L’ immagine ammirata e addirittura riverita di Gandhi, che proprio in Sudafrica iniziò l’ opera per cui rimase segnato nella storia, ne soffrì ampiamente, al punto che persino la scrittrice indiana Arundhati Roy ammise che dopo la pubblicazione di questa nuova biografia nessuno avrebbe potuto pensare come prima a questo grande uomo.
Secondo le pagine di «The South African Gandhi: Stretcher-Bearer of Empire», come già anticipato dal Washington Post nella sua recensione, appena giunto in Sudafrica, Gandhi avviò una tenace battaglia sugli ingressi separati per bianchi e neri all’ ufficio postale di Durban, dal momento che non trovava giusto che gli indiani rientrassero nella stessa categoria dei nativi sudafricani, che chiamava «cafri», e domandò un ingresso separato per gli indiani: «Ci feriva moltissimo questa mancanza di rispetto, e chiedemmo alle autorità di eliminare quell’ odiosa distinzione, e ora ci hanno dato tre ingressi per i neri, gli asiatici e gli europei.». In una lettera aperta al parlamento di Natal, nel 1893, peraltro, scrisse: «Ho avuto l’ ardire di sottolineare che sia gli inglesi che gli indiani provengono dalla stessa stirpe, chiamata indoariana. Una credenza generale sembra prevalere nella Colonia secondo la quale gli indiani sono un soltanto un po’ meglio, o addirittura uguali, ai selvaggi e cioè ai nativi dell’ Africa. I bambini crescono con questo pensiero, e il risultato è che gli indiani sono trascinati in basso nella stessa posizione dei primitivi cafri.».

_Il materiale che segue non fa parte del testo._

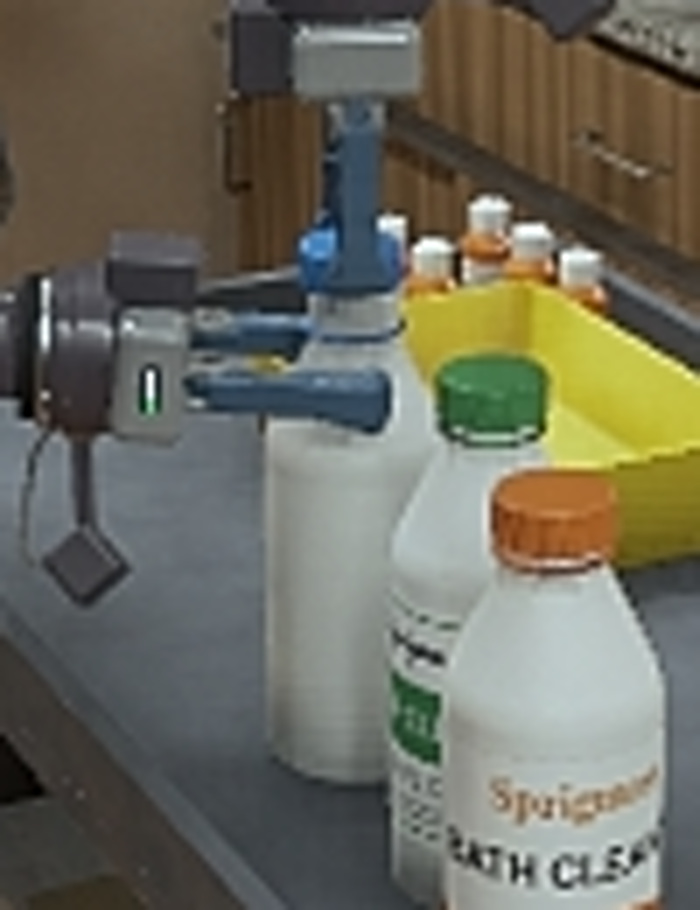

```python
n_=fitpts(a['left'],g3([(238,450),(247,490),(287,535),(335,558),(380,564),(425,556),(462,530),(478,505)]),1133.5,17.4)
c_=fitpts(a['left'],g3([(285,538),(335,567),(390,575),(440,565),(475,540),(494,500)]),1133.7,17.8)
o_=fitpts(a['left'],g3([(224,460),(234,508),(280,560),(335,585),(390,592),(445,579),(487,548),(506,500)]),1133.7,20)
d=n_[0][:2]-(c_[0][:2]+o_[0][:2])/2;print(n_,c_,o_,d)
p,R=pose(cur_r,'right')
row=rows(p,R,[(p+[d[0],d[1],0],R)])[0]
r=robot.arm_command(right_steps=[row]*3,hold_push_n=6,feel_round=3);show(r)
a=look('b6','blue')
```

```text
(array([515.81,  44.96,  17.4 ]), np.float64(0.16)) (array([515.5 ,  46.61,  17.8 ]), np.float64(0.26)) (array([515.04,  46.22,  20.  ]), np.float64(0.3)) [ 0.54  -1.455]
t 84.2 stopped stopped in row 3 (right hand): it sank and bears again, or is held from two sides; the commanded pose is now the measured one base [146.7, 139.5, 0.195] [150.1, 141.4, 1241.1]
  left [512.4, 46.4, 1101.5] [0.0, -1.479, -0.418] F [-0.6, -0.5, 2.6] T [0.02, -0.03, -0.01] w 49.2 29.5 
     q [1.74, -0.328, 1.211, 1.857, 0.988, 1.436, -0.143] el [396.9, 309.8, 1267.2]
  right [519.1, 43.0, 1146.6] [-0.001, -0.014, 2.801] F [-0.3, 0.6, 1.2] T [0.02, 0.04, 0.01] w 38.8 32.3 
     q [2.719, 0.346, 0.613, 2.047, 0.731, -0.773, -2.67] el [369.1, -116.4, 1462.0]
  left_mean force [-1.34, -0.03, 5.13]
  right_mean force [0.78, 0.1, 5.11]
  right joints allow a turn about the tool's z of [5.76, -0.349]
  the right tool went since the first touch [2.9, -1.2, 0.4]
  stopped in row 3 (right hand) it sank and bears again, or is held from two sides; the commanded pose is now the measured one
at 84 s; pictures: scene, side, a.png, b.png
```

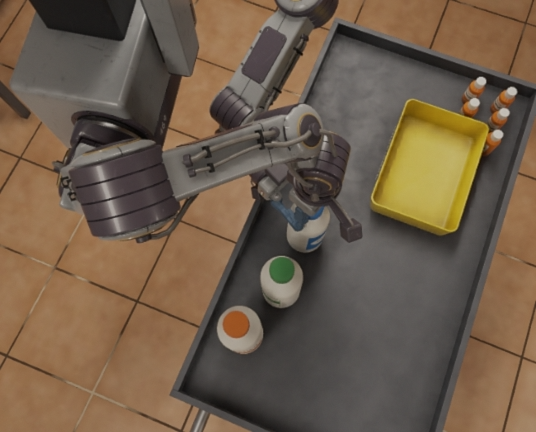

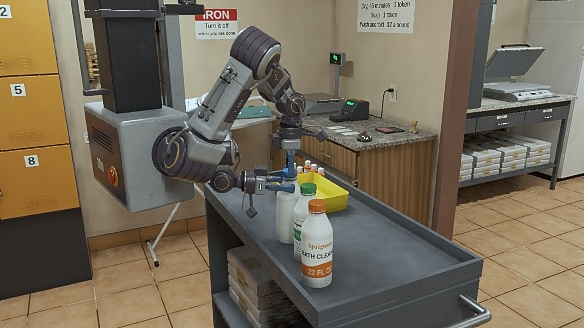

In una petizione del 1895, il futuro Mahatma espresse peraltro la preoccupazione che un minore riconoscimento giuridico per gli indiani avrebbe avuto come risultato una degenerazione così forte che dalle loro abitudini civilizzate sarebbero stati degradati alle abitudini dei nativi, e nello spazio di una generazione ci sarebbe stata poca differenza nei costumi, nelle abitudini e nel modo di pensare tra la discendenza indiana e quella locale, mentre durante un discorso a Mumbai, nel 1896, disse che gli europei di Natal volevano degradare gli indiani al livello dei primitivi la cui unica occupazione era la caccia, e la cui unica ambizione era possedere un certo numero di mucche per comperarci una moglie e poi passare il resto della vita nell’ indolenza e nella nudità.

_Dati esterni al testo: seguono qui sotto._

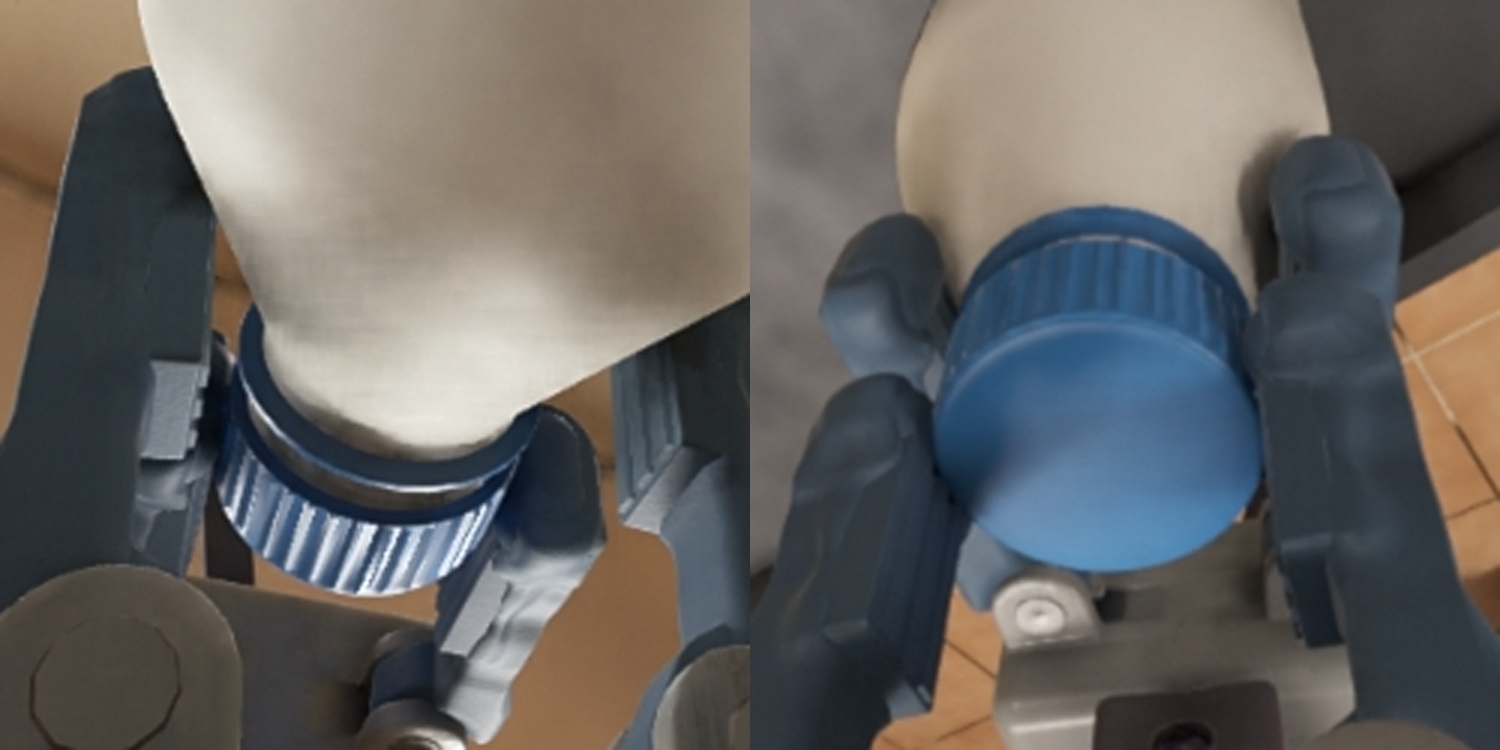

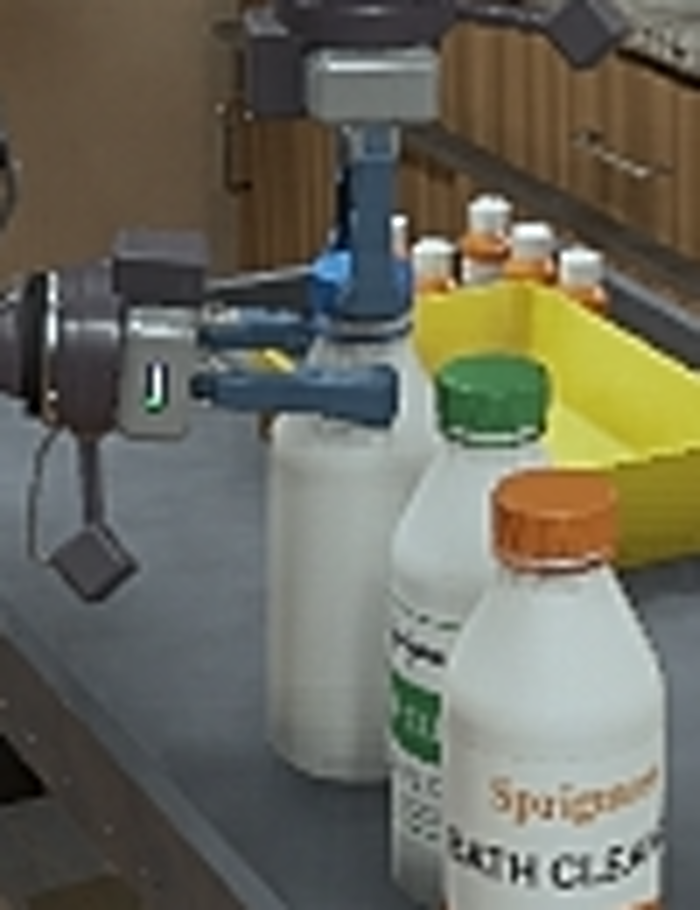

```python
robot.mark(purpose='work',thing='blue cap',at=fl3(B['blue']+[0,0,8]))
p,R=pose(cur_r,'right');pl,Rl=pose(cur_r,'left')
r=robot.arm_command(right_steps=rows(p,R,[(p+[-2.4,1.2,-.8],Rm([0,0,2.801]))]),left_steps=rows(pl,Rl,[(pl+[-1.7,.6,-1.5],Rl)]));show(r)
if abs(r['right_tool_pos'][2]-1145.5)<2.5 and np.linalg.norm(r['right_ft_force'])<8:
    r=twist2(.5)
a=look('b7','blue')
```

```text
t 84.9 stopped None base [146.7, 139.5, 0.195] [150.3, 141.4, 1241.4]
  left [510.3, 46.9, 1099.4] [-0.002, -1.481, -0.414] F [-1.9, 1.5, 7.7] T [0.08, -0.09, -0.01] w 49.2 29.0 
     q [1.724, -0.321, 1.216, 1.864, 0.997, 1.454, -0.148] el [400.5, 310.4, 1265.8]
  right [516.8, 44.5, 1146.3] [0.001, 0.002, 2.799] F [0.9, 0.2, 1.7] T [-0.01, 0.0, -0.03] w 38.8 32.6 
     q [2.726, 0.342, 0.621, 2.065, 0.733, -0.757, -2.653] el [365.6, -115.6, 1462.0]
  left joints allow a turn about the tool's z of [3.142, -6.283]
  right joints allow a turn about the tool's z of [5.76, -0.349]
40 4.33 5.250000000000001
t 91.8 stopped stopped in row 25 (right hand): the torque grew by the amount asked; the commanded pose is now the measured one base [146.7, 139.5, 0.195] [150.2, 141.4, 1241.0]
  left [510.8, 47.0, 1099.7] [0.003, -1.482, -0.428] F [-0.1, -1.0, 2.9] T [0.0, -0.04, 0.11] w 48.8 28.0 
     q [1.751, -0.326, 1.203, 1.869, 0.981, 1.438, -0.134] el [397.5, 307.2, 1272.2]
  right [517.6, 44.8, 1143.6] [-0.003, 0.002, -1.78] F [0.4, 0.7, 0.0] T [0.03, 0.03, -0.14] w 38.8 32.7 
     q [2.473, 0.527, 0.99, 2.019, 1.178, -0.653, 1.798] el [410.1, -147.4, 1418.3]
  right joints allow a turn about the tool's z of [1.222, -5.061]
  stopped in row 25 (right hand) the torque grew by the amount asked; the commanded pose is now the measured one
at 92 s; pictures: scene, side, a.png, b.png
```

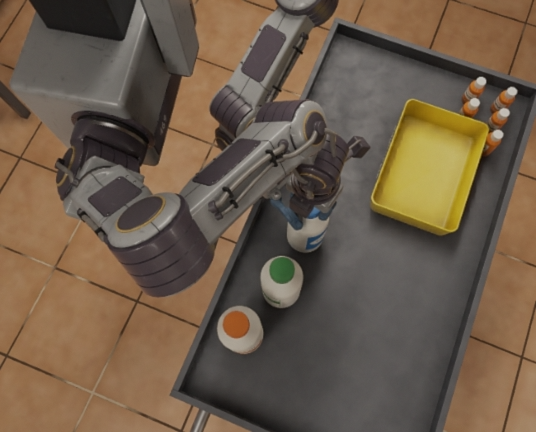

Nel giugno 2016, alcuni mesi dopo la pubblicazione di «The South African Gandhi: Stretcher-Bearer of Empire», all’ Università del Ghana di Accra venne inaugurata una statua in onore di Gandhi in occasione della visita del  Presidente della Repubblica Indiana, Pranab Mukherjee, iniziativa che sollevò l’ opposizione di vari professori e studenti, secondo cui la presenza della statua rappresentava «uno schiaffo a causa dell’ identità razzista di Gandhi». Venne pertanto lanciata una petizione in rete per chiederne l’ abbattimento, ed essa raccolse migliaia di adesioni in appena poche ore: attualmente il monumento non è più al suo posto.
Il monumento all’ Università del Ghana;

So per esperienza diretta che quando ci si occupa di personaggi e avvenimenti storici è molto frequente fare i conti con l’ ottica dei cronisti che ci trasmettono le informazioni: essi influiscono sulla sostanza delle informazioni che riceviamo, tanto che nella maggior parte dei casi le fonti storiche sono state ormai ridotte a qualcosa di nocivo, proprio come quegli articoli di giornale riguardanti avvenimenti politici e sociali che riferiscono una sola notizia secondo i punti di vista più diversi e contrastanti tra loro, impedendoci di comprendere la verità dell’ avvenimento stesso. Perché la verità si trova sempre e soltanto nei fatti, mai nelle opinioni personali. Comunque sia è un fatto risaputo: la storia viene opportunamente trasformata in leggenda, e la leggenda in mito, quindi le convinzioni e i punti di vista finiscono per diventare più potenti della stessa verità a cui tutti dovremmo sforzarci di attenerci.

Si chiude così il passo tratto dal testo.